Gli anni Trenta segnarono la nascita di salde amicizie: con Fedele d’Amico e Massimo Mila, con Gian Francesco Malipiero e Alfredo Casella. Quest’ultimo avrebbe sostenuto Gavazzeni facendo eseguire al Festival di musica contemporanea di Venezia i Canti di operai lombardi nel 1937 e il Dialogo per tenore, baritono e orchestra nel 1941, e ancora i Quattro madrigali del Tasso (Tema variato) a Losanna nel 1940. Risaliva addirittura al periodo romano l’intenso legame con Goffredo Petrassi, il quale a Gavazzeni e alla moglie dedicò La morte dell’aria (1950): durante la sua sovrintendenza alla Fenice inserì in cartellone i Notturni dei bevitori bergamaschi, affidati a Franco Ferrara; a sua volta Gavazzeni diresse in più occasioni musiche dell’amico, fra cui il Magnificat. Nel biennio in cui fu direttore artistico della Scala programmò I Capricci di Callot di Malipiero e il Ritratto di Don Chisciotte di Petrassi, oltre a Job di Luigi Dallapiccola, altro musicista con cui ebbe rapporti stretti, mantenendo vivo un repertorio che, con suo disappunto, si sarebbe in seguito via via eclissato.
In linea con certi atteggiamenti delle figure a lui vicine mostrò interesse nei confronti del popolare, nel suo caso di ascendenza lombarda (ma intonò anche poesie toscane), e della cultura italiana del passato (le musiche su testi di Guido Guinizelli, di Agnolo Poliziano e soprattutto di Torquato Tasso, segno di un amore sancito dal luogo natale). Anche alcune scelte compositive rivolgevano lo sguardo all’indietro: l’assunzione del modello della polifonia pre-tonale, il ricorso a madrigalismi, le pratiche neo-modali, il riferimento a compositori quali Girolamo Frescobaldi (fu il caso della Bergamasca per pianoforte del 1942). Si tenne invece distante dalle esperienze d’avanguardia, avvertendone lontani i rappresentanti, anagraficamente e culturalmente. Strinse rapporti con il solo Sylvano Bussotti. Gavazzeni riteneva che la tradizione musicale alla quale sentiva di appartenere stesse ormai volgendo al termine, senza per questo lagnarsene, considerandolo piuttosto un inevitabile fenomeno storico.
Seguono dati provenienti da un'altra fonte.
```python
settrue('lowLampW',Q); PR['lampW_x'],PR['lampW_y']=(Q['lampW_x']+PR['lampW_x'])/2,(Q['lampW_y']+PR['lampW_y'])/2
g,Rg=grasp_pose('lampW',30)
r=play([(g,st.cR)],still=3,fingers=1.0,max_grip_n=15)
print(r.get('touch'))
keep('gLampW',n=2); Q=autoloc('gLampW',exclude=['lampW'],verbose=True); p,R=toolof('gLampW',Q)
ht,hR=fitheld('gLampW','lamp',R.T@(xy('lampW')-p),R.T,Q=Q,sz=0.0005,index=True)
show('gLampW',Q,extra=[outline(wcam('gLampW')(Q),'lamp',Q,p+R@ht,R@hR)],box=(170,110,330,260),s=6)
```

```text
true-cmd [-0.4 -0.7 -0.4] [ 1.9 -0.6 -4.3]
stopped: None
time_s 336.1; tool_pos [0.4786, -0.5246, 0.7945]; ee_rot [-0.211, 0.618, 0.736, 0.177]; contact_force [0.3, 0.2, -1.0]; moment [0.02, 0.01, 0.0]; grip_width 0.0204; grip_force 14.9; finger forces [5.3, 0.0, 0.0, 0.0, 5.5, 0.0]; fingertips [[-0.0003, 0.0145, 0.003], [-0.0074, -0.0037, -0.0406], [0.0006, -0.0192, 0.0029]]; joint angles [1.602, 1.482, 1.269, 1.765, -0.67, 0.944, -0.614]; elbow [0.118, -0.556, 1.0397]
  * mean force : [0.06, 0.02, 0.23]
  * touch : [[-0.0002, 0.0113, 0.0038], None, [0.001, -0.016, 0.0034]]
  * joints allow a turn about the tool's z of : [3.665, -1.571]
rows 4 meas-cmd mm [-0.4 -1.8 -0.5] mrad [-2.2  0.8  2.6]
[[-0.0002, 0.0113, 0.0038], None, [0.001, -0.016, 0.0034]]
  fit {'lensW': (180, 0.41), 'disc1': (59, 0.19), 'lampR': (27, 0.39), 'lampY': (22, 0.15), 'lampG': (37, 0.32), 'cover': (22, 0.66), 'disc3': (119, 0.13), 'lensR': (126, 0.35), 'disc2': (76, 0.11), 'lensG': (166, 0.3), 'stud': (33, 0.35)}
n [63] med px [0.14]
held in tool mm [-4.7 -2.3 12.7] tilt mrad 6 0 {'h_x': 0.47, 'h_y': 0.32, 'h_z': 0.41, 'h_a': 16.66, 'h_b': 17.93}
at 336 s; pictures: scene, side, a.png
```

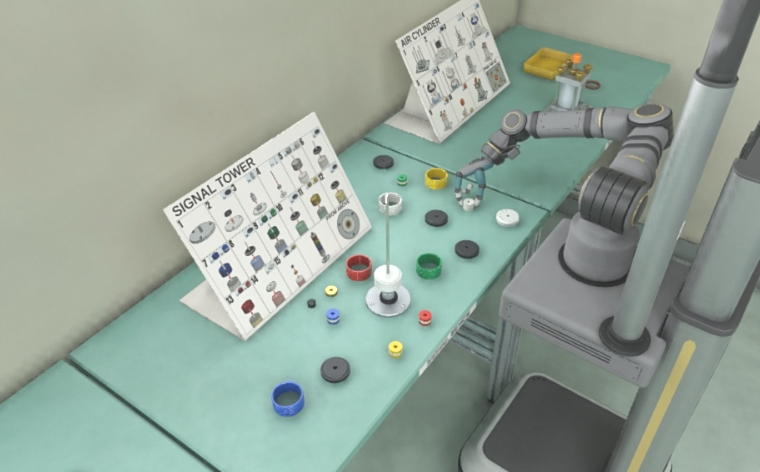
Fin da giovanissimo mostrò doti letterarie non comuni. Adolescente scrisse un dramma e si dedicò alla narrativa. Dalla metà degli anni Venti le direttrici seguite furono la saggistica e la diaristica. Ne sortirono una trentina di libri e svariate centinaia di articoli. Un corpus palesemente asistematico, che assomma la critica militante, la memorialistica, la cronaca, l’autobiografia, la testimonianza, ancorato però all’esperienza diretta. Il Gavazzeni scrittore nasce infatti da un’esigenza personale: «Urgeva la necessità di scrivere, cui era stato impedito per motivi pratici di attività musicale l’esercizio narrativo o poetico. Ecco il punto chiave, presi a scrivere in argomenti musicali e continuai perché le velleità letterarie si erano imbucate come una talpa nella terra» (Trent’anni di musica, p. XI).Pagine immerse nella cultura a tutto tondo dell’autore, nelle quali la letteratura, le arti figurative, l’architettura sono poste in dialogo vicendevole o mescolate ad arricchire il discorso musicale. D’altra parte la cultura letteraria di Gavazzeni segnò il versante compositivo, con l’intonazione di testi di Rainer Maria Rilke, Percy Bysshe Shelley, Riccardo Bacchelli, Beniamino Dal Fabbro, Vincenzo Cardarelli. Una cultura tutt’altro che provinciale, lontana dall’accademismo, figlia di interessi intellettuali liberi, alimentati dalla lettura, dai viaggi, dalle relazioni tessute con scrittori e artisti (Elio Vittorini, Eugenio Montale, Carlo Emilio Gadda, Carlo Bo, Renato Guttuso) spesso entro circoli e ritrovi (ad esempio a Firenze: il caffè Le Giubbe Rosse e la rivista Solaria), destinata a sfociare in un’autonomia di pensiero scevra da pregiudizi.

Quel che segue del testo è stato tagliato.